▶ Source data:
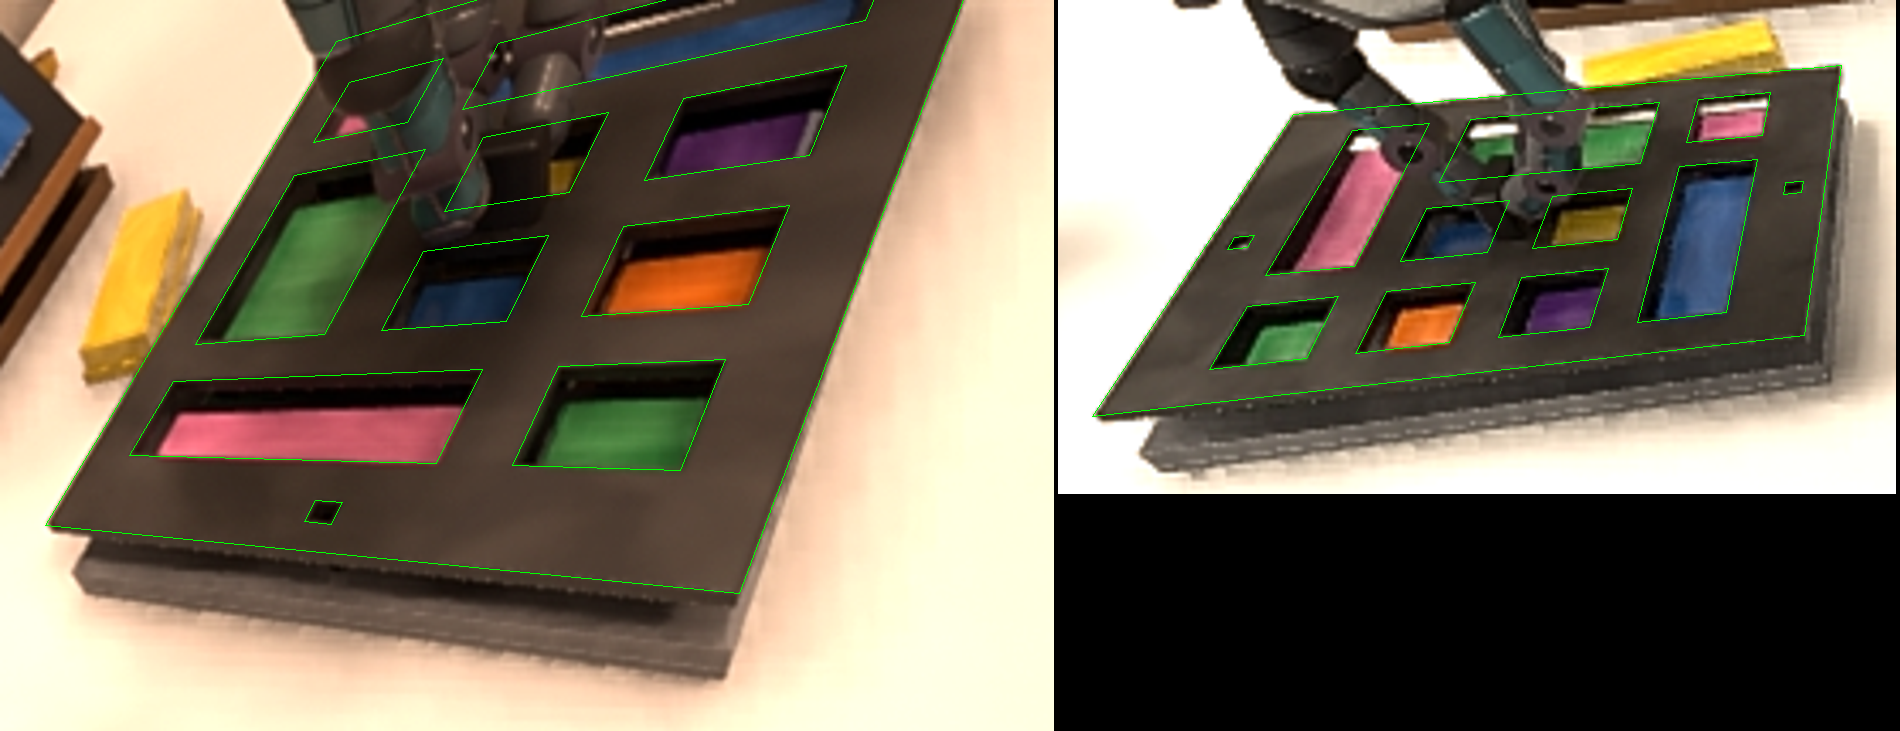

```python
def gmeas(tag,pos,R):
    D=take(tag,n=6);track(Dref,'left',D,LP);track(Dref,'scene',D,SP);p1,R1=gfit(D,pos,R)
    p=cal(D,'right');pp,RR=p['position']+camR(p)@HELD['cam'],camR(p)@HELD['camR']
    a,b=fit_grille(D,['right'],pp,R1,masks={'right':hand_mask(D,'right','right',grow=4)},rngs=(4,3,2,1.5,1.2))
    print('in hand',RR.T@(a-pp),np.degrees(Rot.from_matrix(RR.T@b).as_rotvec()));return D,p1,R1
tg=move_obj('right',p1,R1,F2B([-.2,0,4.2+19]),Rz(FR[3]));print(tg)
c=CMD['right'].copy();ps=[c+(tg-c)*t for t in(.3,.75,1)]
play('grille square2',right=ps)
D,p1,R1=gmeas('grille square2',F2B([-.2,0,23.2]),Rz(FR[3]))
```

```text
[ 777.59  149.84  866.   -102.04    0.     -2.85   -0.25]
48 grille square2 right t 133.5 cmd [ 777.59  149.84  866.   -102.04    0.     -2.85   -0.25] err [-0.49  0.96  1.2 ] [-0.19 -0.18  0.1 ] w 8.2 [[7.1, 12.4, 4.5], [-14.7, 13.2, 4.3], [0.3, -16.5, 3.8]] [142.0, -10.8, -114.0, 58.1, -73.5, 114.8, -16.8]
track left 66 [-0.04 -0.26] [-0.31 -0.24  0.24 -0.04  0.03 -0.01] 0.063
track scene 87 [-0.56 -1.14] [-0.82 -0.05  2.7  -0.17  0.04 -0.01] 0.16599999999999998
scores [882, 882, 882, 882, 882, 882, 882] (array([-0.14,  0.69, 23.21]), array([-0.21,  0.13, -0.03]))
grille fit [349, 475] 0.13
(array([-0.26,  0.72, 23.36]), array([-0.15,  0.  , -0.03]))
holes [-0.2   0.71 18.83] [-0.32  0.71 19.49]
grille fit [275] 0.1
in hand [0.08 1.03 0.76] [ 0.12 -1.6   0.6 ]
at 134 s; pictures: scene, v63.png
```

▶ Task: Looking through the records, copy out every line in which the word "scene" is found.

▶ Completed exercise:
    D=take(tag,n=6);track(Dref,'left',D,LP);track(Dref,'scene',D,SP);p1,R1=gfit(D,pos,R)
track scene 87 [-0.56 -1.14] [-0.82 -0.05  2.7  -0.17  0.04 -0.01] 0.16599999999999998
at 134 s; pictures: scene, v63.png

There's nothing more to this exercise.